Melt Yourself Down


Biography Melt Yourself Down


Melt Yourself Down
In an unassuming leafy South London street, Pete Wareham’s sonic sanctuary is enabling London six-piece Melt Yourself Down to create their most vital music yet. The sax innovator’s home studio merges both futurist thinking and time-honoured tradition. Here, state-of-the-art recording equipment sits beneath wall hangings with Tibetan designs — and, essentially, his two treasured saxophones. He produces these with a flourish: huge, hulking things with oxidised patches that look as if they’ve been exhumed from the long-forgotten closet of a roaring 20s jazz club (in fact, they’re only a few years old). “You can have shiny ones that you put lacquer on,” Pete explains, holding a weathered-looking baritone sax. “Or you can have no lacquer, which I think gives you more character, and you have to forge your own sound.”

The desire to create new sonic pathways is an integral philosophy to Melt Yourself Down, whose two critically-lauded albums to date have alchemised influences from noisy No Wave to Nubian rhythms to create an eclectic and pan-global kind of party-punk. But their epochal third album 100% YES (released on the band’s new label Decca) is their strongest statement yet, representing both a peak of musical synthesis for the band as well as a personal triumph.

“After the second album, Melt Yourself Down was at a crossroads,” says vocalist Kush Gaya. “We left our label, we had no certainties, no life vests and very limited resources, it was a live or die situation. We had to change course, and modify our direction to reflect life beyond just the musical concepts and ideas that we had before. The answers soon came as we started looking within ourselves rather than looking out. By starting a process of finding out who we were as people, and how we related to the world around us, we found the music!” Pete agrees: “We had to deepen our process, which we did,” he says. “We really started working on this towards the end of 2016, so loads of shit was happening — Brexit, Trump.”

The result is songwriting with an unflinching focus on the pressing realities of life in Britain today. “Born in the Manor” takes on the Grenfell tragedy amidst looming synths and staccato brass, as Kush’s vocals morph from menacing speak-raps to a desperate wail. Lyrics indict the powers that be whose negligence allowed the West London fire to happen: "Born in the manor / Born in the gutter / For dem it don’t matter / Blacker, whiter, browner / You burn in a tower.” Kush explains: “It’s harrowing. Those lyrics are a shout against the authorities for not really caring whether you're black white or brown.”

The Western world’s political swing towards the right also promoted Kush to further consider his identity as an African-raised, London-based artist of South Asian descent. “That made me definitely look within me,” he says. He was thinking “In the western world, which is predominantly a white world, what's my space in it? How do you place yourself within the world here, politically, socially, but also, musically?"

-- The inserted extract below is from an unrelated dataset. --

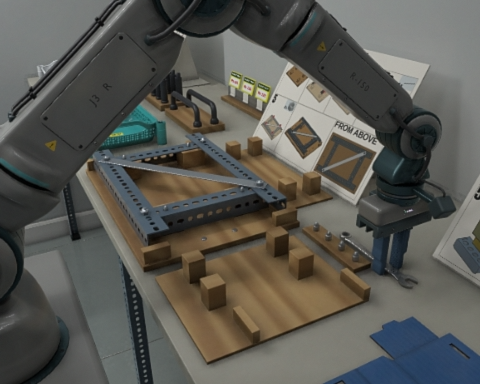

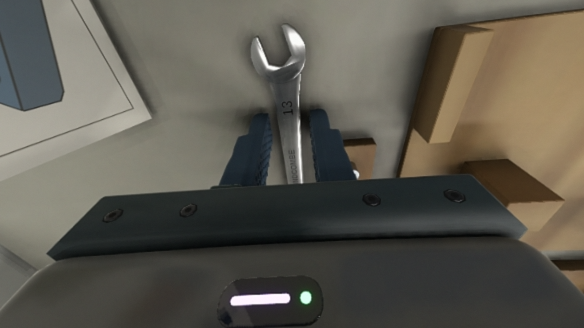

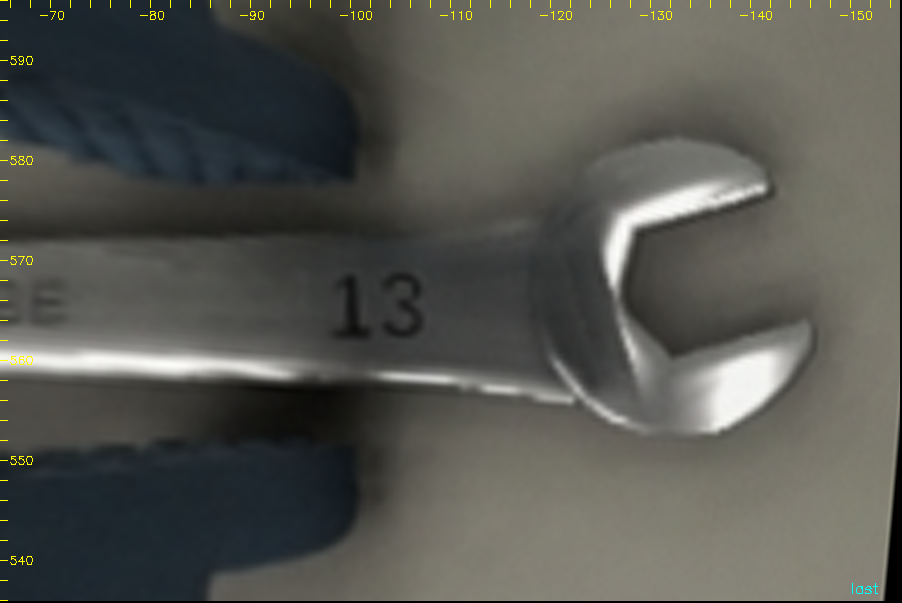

Those reflections powerfully come through on the album’s searing opening track “Boot and Spleen,” which is partly inspired by the dark history of British colonialism in India. “A conversation that we're having in that song is, ‘What is it to be British?,’” says Kush. “What's that identity now, in 2019? What sort of behaviours are allowed towards minorities, or from minorities towards the majority?”

There’s no simple answer to those questions, but Melt Yourself Down are set to ignite debate by asking them. In this, they play into a great tradition of British insurgents that spans decades and genres, from the Sex Pistols to Radiohead, and from Kate Tempest to Young Fathers. Yet the band’s lineage is also connected to jazz’s rich history of sticking a middle finger to The Man. “Jazz was the wild, dirty music of the 20s, 30s,” says vocalist Kush. “It was not a sit down, polite, experience.” Pete continues: “Jazz doesn’t feel as dangerous as it used to be”

That rawness has begun to be brought back to jazz in recent years — with American artists such as Kamasi Washington and Thundercat, as well as musicians who are closer to home. Last year, for instance, The Observer noted the “British jazz explosion” in a feature that highlighted artists including Shabaka Hutchings, a third of Mercury-nominated band Sons of Kemet and formerly part of Melt Yourself Down. Yet jazz has an under-acknowledged role in the history of guitar music too. “The saxophone was in post-punk and rock’n’roll” says Pete. “It was a dominant sound for a while.”

Prepare for it to become inescapable all over again. Pete, a former member of Polar Bear and founder of Acoustic Ladyland, proves the sax’s true versatility on 100% YES, from a frantic whirligig on “Chop Chop” to a cosmic, tripped-out feel on “This Is The Squeeze.” “You can use the saxophone as a guitar or synth,” he explains. “It can have that same impact as a really massive, full on guitar. [On 100% YES] I think I’ve recorded my best playing so far”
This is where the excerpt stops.